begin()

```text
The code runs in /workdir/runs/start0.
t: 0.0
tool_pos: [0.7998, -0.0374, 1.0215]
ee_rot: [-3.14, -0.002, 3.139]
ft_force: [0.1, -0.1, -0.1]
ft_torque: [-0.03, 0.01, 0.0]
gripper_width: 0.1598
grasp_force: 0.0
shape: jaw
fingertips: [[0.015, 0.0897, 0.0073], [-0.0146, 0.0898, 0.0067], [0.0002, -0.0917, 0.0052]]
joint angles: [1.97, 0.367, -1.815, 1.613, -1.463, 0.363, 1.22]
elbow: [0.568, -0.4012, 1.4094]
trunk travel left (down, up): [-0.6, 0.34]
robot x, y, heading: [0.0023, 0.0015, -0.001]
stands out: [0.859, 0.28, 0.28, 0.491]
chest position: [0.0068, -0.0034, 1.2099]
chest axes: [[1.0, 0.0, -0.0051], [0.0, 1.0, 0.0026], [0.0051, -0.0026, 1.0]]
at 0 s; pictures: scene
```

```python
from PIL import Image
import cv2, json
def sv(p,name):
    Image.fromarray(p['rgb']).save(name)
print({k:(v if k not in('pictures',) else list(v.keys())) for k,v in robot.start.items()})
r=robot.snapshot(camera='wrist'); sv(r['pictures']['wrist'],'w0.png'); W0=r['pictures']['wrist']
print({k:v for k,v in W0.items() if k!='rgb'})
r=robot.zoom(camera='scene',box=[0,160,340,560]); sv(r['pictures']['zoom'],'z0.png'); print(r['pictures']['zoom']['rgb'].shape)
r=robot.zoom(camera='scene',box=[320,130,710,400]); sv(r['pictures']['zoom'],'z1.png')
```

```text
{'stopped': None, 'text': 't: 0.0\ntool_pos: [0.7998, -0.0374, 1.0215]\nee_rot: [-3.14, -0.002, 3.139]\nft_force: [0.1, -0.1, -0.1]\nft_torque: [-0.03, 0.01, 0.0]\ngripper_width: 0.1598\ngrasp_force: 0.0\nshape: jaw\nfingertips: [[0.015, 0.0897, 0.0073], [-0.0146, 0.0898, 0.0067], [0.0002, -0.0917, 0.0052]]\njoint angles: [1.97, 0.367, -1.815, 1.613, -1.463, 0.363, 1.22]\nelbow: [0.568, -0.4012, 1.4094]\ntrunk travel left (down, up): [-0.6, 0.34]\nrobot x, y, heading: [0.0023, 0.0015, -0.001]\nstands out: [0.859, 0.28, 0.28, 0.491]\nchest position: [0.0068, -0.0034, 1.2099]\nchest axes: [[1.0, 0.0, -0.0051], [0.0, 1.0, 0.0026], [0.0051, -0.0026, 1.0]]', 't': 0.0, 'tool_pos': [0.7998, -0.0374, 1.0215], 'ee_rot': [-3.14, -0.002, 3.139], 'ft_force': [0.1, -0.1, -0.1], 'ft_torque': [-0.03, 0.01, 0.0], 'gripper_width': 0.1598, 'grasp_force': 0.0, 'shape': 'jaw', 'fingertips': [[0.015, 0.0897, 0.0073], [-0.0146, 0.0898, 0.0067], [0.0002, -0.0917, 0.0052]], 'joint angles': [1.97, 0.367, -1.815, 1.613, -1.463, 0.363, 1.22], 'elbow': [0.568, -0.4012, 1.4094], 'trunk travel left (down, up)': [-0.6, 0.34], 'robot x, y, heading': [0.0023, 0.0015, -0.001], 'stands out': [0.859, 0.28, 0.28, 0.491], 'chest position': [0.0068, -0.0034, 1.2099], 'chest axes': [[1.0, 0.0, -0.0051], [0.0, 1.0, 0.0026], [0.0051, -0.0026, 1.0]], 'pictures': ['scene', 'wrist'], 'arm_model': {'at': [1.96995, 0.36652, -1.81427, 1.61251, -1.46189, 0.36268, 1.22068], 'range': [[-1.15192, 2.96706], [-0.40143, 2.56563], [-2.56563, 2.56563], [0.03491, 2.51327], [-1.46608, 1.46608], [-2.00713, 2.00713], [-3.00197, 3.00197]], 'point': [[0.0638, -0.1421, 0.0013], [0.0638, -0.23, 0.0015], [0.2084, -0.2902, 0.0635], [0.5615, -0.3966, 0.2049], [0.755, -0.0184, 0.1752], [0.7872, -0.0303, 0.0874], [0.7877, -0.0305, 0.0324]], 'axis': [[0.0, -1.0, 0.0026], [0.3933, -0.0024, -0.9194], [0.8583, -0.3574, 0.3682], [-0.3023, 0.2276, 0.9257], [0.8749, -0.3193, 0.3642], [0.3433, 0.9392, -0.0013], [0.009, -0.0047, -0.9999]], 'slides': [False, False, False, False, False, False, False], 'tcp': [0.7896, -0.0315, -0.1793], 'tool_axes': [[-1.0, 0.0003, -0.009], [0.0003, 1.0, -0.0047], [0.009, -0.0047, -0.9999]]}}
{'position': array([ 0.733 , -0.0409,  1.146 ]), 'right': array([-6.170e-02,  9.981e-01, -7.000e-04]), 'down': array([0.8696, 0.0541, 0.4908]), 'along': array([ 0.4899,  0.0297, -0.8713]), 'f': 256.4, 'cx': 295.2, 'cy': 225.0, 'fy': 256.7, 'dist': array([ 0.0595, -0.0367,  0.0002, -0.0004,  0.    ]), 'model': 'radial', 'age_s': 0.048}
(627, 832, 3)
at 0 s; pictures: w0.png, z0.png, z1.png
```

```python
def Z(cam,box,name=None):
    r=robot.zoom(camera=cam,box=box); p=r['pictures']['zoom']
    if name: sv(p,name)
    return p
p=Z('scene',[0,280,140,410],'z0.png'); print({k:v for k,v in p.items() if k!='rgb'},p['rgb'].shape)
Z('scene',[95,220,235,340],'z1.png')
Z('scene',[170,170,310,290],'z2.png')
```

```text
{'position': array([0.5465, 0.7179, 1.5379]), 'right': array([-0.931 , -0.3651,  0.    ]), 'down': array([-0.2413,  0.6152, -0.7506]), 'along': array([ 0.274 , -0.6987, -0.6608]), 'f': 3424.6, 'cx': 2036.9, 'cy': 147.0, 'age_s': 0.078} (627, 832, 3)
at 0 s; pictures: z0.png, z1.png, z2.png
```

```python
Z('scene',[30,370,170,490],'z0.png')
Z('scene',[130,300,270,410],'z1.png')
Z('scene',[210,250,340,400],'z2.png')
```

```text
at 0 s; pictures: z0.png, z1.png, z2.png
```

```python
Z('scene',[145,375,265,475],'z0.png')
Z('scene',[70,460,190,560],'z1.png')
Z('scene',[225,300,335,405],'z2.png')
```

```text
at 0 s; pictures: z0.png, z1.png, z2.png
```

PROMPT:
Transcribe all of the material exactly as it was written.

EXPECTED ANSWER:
begin()

```text
The code runs in /workdir/runs/start0.
t: 0.0
tool_pos: [0.7998, -0.0374, 1.0215]
ee_rot: [-3.14, -0.002, 3.139]
ft_force: [0.1, -0.1, -0.1]
ft_torque: [-0.03, 0.01, 0.0]
gripper_width: 0.1598
grasp_force: 0.0
shape: jaw
fingertips: [[0.015, 0.0897, 0.0073], [-0.0146, 0.0898, 0.0067], [0.0002, -0.0917, 0.0052]]
joint angles: [1.97, 0.367, -1.815, 1.613, -1.463, 0.363, 1.22]
elbow: [0.568, -0.4012, 1.4094]
trunk travel left (down, up): [-0.6, 0.34]
robot x, y, heading: [0.0023, 0.0015, -0.001]
stands out: [0.859, 0.28, 0.28, 0.491]
chest position: [0.0068, -0.0034, 1.2099]
chest axes: [[1.0, 0.0, -0.0051], [0.0, 1.0, 0.0026], [0.0051, -0.0026, 1.0]]
at 0 s; pictures: scene
```

```python
from PIL import Image
import cv2, json
def sv(p,name):
    Image.fromarray(p['rgb']).save(name)
print({k:(v if k not in('pictures',) else list(v.keys())) for k,v in robot.start.items()})
r=robot.snapshot(camera='wrist'); sv(r['pictures']['wrist'],'w0.png'); W0=r['pictures']['wrist']
print({k:v for k,v in W0.items() if k!='rgb'})
r=robot.zoom(camera='scene',box=[0,160,340,560]); sv(r['pictures']['zoom'],'z0.png'); print(r['pictures']['zoom']['rgb'].shape)
r=robot.zoom(camera='scene',box=[320,130,710,400]); sv(r['pictures']['zoom'],'z1.png')
```

```text
{'stopped': None, 'text': 't: 0.0\ntool_pos: [0.7998, -0.0374, 1.0215]\nee_rot: [-3.14, -0.002, 3.139]\nft_force: [0.1, -0.1, -0.1]\nft_torque: [-0.03, 0.01, 0.0]\ngripper_width: 0.1598\ngrasp_force: 0.0\nshape: jaw\nfingertips: [[0.015, 0.0897, 0.0073], [-0.0146, 0.0898, 0.0067], [0.0002, -0.0917, 0.0052]]\njoint angles: [1.97, 0.367, -1.815, 1.613, -1.463, 0.363, 1.22]\nelbow: [0.568, -0.4012, 1.4094]\ntrunk travel left (down, up): [-0.6, 0.34]\nrobot x, y, heading: [0.0023, 0.0015, -0.001]\nstands out: [0.859, 0.28, 0.28, 0.491]\nchest position: [0.0068, -0.0034, 1.2099]\nchest axes: [[1.0, 0.0, -0.0051], [0.0, 1.0, 0.0026], [0.0051, -0.0026, 1.0]]', 't': 0.0, 'tool_pos': [0.7998, -0.0374, 1.0215], 'ee_rot': [-3.14, -0.002, 3.139], 'ft_force': [0.1, -0.1, -0.1], 'ft_torque': [-0.03, 0.01, 0.0], 'gripper_width': 0.1598, 'grasp_force': 0.0, 'shape': 'jaw', 'fingertips': [[0.015, 0.0897, 0.0073], [-0.0146, 0.0898, 0.0067], [0.0002, -0.0917, 0.0052]], 'joint angles': [1.97, 0.367, -1.815, 1.613, -1.463, 0.363, 1.22], 'elbow': [0.568, -0.4012, 1.4094], 'trunk travel left (down, up)': [-0.6, 0.34], 'robot x, y, heading': [0.0023, 0.0015, -0.001], 'stands out': [0.859, 0.28, 0.28, 0.491], 'chest position': [0.0068, -0.0034, 1.2099], 'chest axes': [[1.0, 0.0, -0.0051], [0.0, 1.0, 0.0026], [0.0051, -0.0026, 1.0]], 'pictures': ['scene', 'wrist'], 'arm_model': {'at': [1.96995, 0.36652, -1.81427, 1.61251, -1.46189, 0.36268, 1.22068], 'range': [[-1.15192, 2.96706], [-0.40143, 2.56563], [-2.56563, 2.56563], [0.03491, 2.51327], [-1.46608, 1.46608], [-2.00713, 2.00713], [-3.00197, 3.00197]], 'point': [[0.0638, -0.1421, 0.0013], [0.0638, -0.23, 0.0015], [0.2084, -0.2902, 0.0635], [0.5615, -0.3966, 0.2049], [0.755, -0.0184, 0.1752], [0.7872, -0.0303, 0.0874], [0.7877, -0.0305, 0.0324]], 'axis': [[0.0, -1.0, 0.0026], [0.3933, -0.0024, -0.9194], [0.8583, -0.3574, 0.3682], [-0.3023, 0.2276, 0.9257], [0.8749, -0.3193, 0.3642], [0.3433, 0.9392, -0.0013], [0.009, -0.0047, -0.9999]], 'slides': [False, False, False, False, False, False, False], 'tcp': [0.7896, -0.0315, -0.1793], 'tool_axes': [[-1.0, 0.0003, -0.009], [0.0003, 1.0, -0.0047], [0.009, -0.0047, -0.9999]]}}
{'position': array([ 0.733 , -0.0409,  1.146 ]), 'right': array([-6.170e-02,  9.981e-01, -7.000e-04]), 'down': array([0.8696, 0.0541, 0.4908]), 'along': array([ 0.4899,  0.0297, -0.8713]), 'f': 256.4, 'cx': 295.2, 'cy': 225.0, 'fy': 256.7, 'dist': array([ 0.0595, -0.0367,  0.0002, -0.0004,  0.    ]), 'model': 'radial', 'age_s': 0.048}
(627, 832, 3)
at 0 s; pictures: w0.png, z0.png, z1.png
```

```python
def Z(cam,box,name=None):
    r=robot.zoom(camera=cam,box=box); p=r['pictures']['zoom']
    if name: sv(p,name)
    return p
p=Z('scene',[0,280,140,410],'z0.png'); print({k:v for k,v in p.items() if k!='rgb'},p['rgb'].shape)
Z('scene',[95,220,235,340],'z1.png')
Z('scene',[170,170,310,290],'z2.png')
```

```text
{'position': array([0.5465, 0.7179, 1.5379]), 'right': array([-0.931 , -0.3651,  0.    ]), 'down': array([-0.2413,  0.6152, -0.7506]), 'along': array([ 0.274 , -0.6987, -0.6608]), 'f': 3424.6, 'cx': 2036.9, 'cy': 147.0, 'age_s': 0.078} (627, 832, 3)
at 0 s; pictures: z0.png, z1.png, z2.png
```

```python
Z('scene',[30,370,170,490],'z0.png')
Z('scene',[130,300,270,410],'z1.png')
Z('scene',[210,250,340,400],'z2.png')
```

```text
at 0 s; pictures: z0.png, z1.png, z2.png
```

```python
Z('scene',[145,375,265,475],'z0.png')
Z('scene',[70,460,190,560],'z1.png')
Z('scene',[225,300,335,405],'z2.png')
```

```text
at 0 s; pictures: z0.png, z1.png, z2.png
```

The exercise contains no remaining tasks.